C’est la raison pour laquelle le Michkan était construit à partir de bois d’acacia, «le bois de la folie». Cette quête pour progresser nous permet de passer de la raison ordinaire à la «sainte folie» et de transformer notre folie matérialiste en spiritualité. Et c’est ainsi que nous parvenons à révéler la Che’hina, la présence de D.ieu. Elle illumine le Sanctuaire de notre cœur, de notre maison, de notre vie, et, en dernier ressort, depuis le Temple de Jérusalem, le monde entier.

La femme et le Sanctuaire
La première expression de cette révélation Divine dans le monde entier se manifesta dans le Gan Eden, dont la Torah nous dit qu’y résidaient Adam, ‘Hava et la Présence de D.ieu. Cependant, le monde n’était pas prêt. Comme nous le savons, Adam et ‘Hava consommèrent le fruit de la connaissance du bien et du mal et la conséquence en fut que la Présence Divine se cacha. Les fautes des générations suivantes, comme le meurtre de Abel par Caïn, ne firent que la dissimuler encore davantage. Toutefois, avec Avraham commença le processus de retour sur terre de la Présence de D.ieu, qui se poursuivit avec Its’hak, Yaakov et les générations suivantes.
A la septième génération après Avraham, survint Moché. Nos Sages nous indiquent que les «septièmes» ont beaucoup de chances et de succès. Et en effet, cela se vérifie avec les accomplissements de Moché. Ce fut lui qui permit la réalisation du premier objectif de la Création par la manifestation de D.ieu dans le Michkan et tout particulièrement dans le Kodech Hakodachim. Les étapes suivantes allaient se révéler dans le premier Temple, dans le second Temple et finalement dans le troisème Temple, à Jérusalem.
Le fait que la Présence Divine réside dans le Saint des Saints n’est pas indépendant de la vie de chacun d’entre nous, comme nous l’avons vu précédemment. Nous lisons dans la Paracha : «Ils me feront un Sanctuaire et Je résiderai parmi eux», c'est-à-dire en chacun de nous.

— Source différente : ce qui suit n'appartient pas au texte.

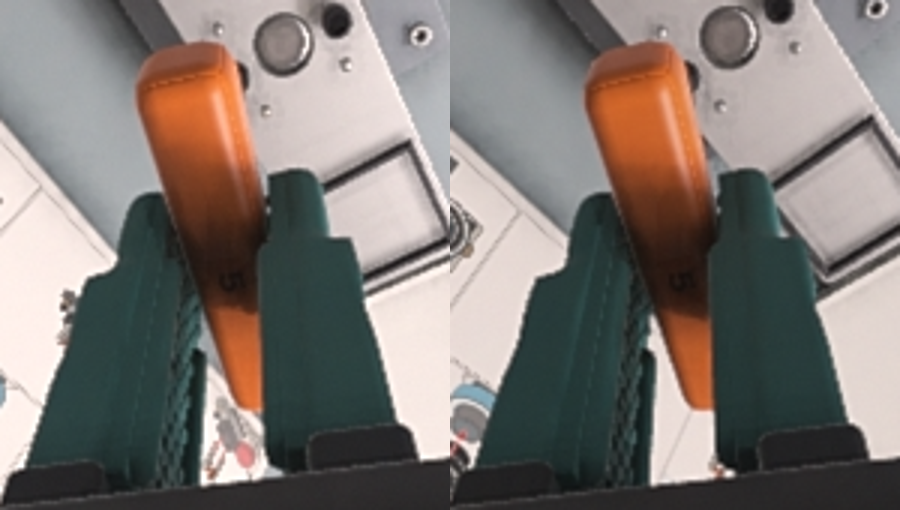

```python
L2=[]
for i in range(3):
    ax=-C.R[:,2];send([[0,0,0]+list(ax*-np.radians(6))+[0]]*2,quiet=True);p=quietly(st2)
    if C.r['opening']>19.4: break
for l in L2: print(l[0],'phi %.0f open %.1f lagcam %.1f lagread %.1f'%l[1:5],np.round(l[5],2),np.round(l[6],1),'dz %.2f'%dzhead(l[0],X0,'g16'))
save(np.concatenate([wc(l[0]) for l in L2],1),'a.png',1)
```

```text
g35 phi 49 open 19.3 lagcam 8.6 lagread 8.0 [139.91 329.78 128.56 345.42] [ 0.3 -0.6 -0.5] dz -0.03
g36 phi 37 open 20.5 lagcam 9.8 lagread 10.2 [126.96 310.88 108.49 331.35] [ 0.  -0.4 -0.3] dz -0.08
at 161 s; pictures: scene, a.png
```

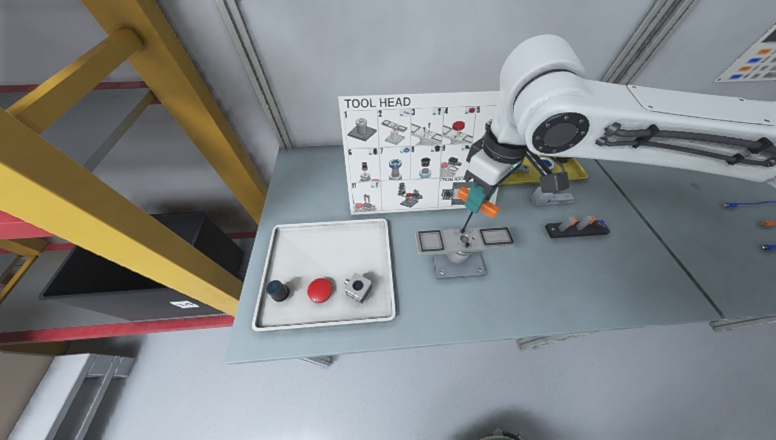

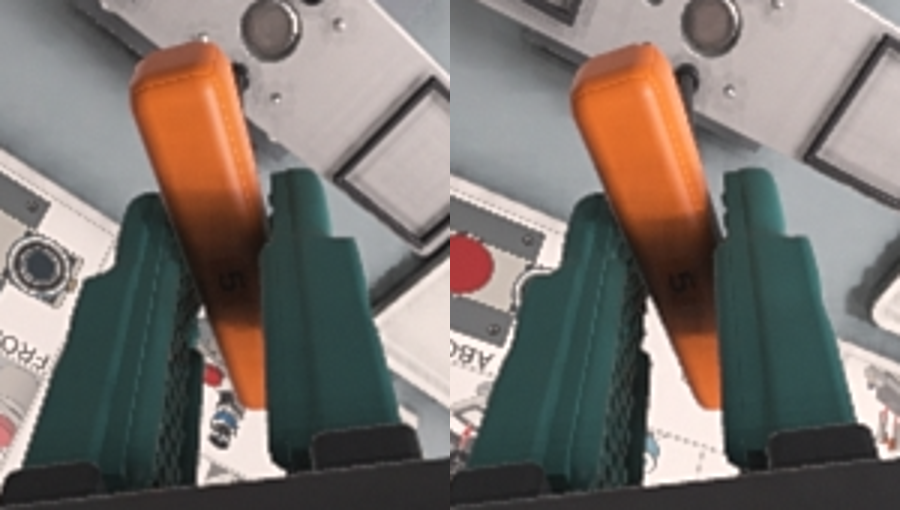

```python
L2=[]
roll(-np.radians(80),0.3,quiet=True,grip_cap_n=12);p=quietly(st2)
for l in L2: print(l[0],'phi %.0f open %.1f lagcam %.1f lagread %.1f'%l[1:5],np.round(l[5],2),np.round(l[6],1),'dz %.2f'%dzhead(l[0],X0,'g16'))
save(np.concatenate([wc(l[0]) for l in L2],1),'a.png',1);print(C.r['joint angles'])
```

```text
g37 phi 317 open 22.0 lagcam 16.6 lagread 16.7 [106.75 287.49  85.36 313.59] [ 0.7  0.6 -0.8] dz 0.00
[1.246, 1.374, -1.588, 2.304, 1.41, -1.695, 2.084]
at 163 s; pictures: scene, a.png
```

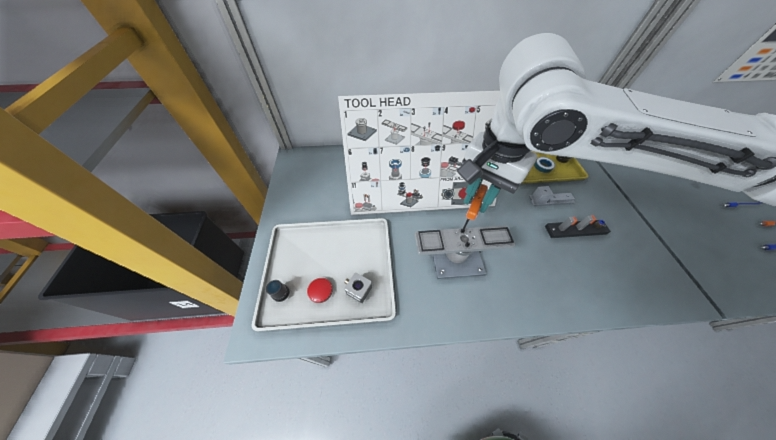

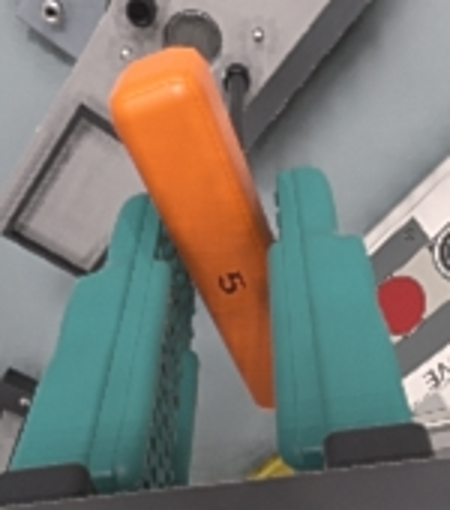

Le Rabbi souligne que les femmes jouèrent un rôle particulièrement significatif dans la construction du Michkan. Elles manifestèrent un très grand enthousiasme, y contribuant en offrant de l’or, de l’argent, du cuivre, des pierres précieuses, des laines teintes, du lin. Elles apportèrent également leur aide par d’artistiques travaux de tissage. Il est à noter que les femmes avaient refusé catégoriquement de participer à l’érection du veau d’or, antithèse même de tout ce qui s’exprimait dans le Michkan.
De nos jours aussi, la femme joue un rôle essentiel dans la création de notre Sanctuaire personnel : la maison Juive. La force spirituelle de la femme peut se comprendre par l’idée de la Cabbale selon laquelle la femme a un lien avec le septième attribut divin : la Royauté, qui implique la perfection et l’accomplissement dans le monde concret. En d’autres termes, la femme possède une sensibilité attribuée par D.ieu qui lui permet de reconnaître le positif et le saint dans ce qui convient d’encourager et l’inverse.
Bien évidemment, cette sensibilité doit être nourrie par l’étude personnelle de la Torah et la pratique des Mitsvot.
Et c’est ainsi que les femmes avec leurs époux et leur famille pourront révéler la Présence Divine dans leur maison, dans leur environnement et d’une manière générale ce qui nous mènera au troisième Temple d’où l’humanité entière percevra D.ieu.